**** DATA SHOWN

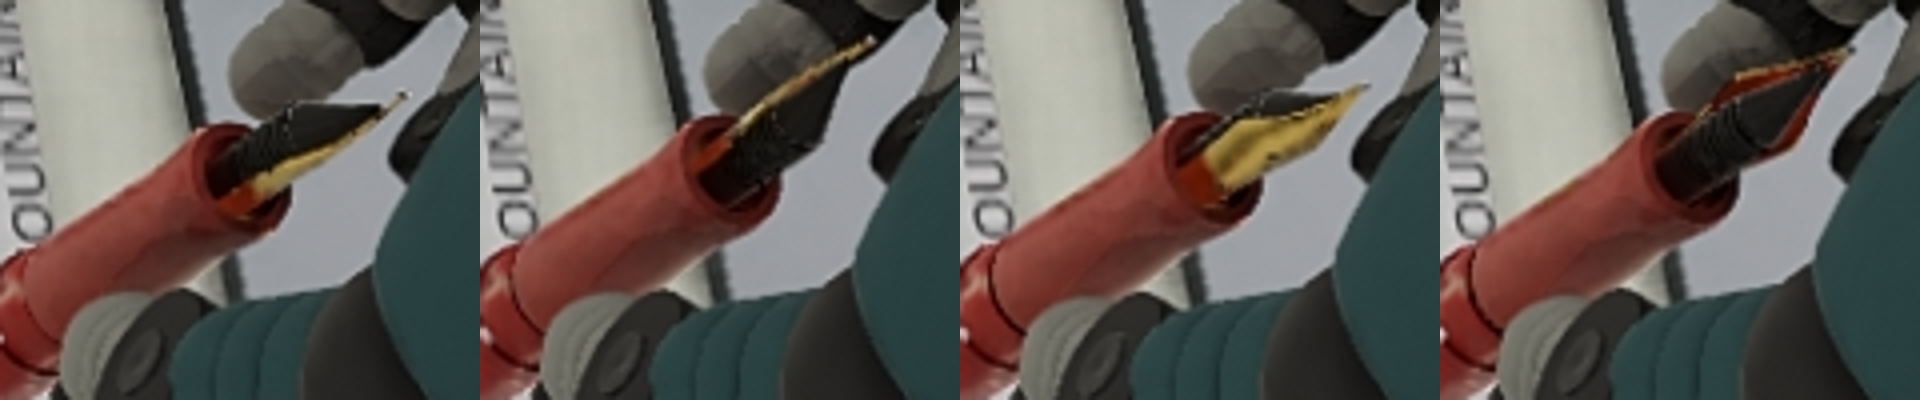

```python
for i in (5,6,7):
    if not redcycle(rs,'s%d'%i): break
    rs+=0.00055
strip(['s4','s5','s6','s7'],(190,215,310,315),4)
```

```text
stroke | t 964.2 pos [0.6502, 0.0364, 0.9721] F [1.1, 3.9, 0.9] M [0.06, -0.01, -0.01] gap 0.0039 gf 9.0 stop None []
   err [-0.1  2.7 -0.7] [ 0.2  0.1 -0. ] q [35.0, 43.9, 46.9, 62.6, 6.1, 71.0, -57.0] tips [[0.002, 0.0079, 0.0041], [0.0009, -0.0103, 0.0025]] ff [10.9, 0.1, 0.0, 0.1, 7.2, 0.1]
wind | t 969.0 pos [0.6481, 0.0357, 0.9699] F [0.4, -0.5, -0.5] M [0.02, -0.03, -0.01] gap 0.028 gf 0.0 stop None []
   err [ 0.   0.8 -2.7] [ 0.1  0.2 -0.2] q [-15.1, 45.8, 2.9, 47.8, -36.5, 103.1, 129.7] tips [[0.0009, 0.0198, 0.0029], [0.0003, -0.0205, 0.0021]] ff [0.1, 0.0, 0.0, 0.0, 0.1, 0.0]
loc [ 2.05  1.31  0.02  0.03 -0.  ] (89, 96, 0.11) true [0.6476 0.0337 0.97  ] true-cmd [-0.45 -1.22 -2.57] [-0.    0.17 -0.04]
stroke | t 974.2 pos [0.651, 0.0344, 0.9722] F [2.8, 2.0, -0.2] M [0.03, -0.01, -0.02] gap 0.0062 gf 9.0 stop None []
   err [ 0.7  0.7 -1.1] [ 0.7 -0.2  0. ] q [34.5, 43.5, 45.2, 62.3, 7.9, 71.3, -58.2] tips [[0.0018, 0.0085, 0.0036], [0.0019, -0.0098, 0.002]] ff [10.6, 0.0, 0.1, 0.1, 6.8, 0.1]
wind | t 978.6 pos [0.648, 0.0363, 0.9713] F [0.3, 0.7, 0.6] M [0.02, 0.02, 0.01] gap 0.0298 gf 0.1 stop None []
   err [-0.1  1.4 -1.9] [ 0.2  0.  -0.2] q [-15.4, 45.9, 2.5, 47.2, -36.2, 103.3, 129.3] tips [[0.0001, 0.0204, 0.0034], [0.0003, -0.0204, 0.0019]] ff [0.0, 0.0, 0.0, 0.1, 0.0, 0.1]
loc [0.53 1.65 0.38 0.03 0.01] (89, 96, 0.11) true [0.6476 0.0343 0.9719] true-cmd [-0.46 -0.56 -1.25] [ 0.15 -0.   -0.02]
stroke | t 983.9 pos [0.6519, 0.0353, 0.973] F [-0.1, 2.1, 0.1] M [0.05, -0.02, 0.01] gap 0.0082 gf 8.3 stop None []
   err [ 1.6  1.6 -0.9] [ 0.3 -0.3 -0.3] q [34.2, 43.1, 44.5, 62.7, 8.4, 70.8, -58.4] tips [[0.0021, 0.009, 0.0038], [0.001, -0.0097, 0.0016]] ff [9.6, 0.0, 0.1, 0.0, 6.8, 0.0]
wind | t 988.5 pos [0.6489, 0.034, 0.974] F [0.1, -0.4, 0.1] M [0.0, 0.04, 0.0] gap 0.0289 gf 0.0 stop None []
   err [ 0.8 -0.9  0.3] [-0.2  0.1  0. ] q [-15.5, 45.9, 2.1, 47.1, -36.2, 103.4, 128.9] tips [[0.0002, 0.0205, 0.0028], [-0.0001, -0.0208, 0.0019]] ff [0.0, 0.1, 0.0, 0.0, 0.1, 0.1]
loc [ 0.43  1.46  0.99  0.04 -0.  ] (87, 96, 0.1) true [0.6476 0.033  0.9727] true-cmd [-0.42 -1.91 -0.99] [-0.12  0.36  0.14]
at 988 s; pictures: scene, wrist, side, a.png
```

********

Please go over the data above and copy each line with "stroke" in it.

stroke | t 964.2 pos [0.6502, 0.0364, 0.9721] F [1.1, 3.9, 0.9] M [0.06, -0.01, -0.01] gap 0.0039 gf 9.0 stop None []
stroke | t 974.2 pos [0.651, 0.0344, 0.9722] F [2.8, 2.0, -0.2] M [0.03, -0.01, -0.02] gap 0.0062 gf 9.0 stop None []
stroke | t 983.9 pos [0.6519, 0.0353, 0.973] F [-0.1, 2.1, 0.1] M [0.05, -0.02, 0.01] gap 0.0082 gf 8.3 stop None []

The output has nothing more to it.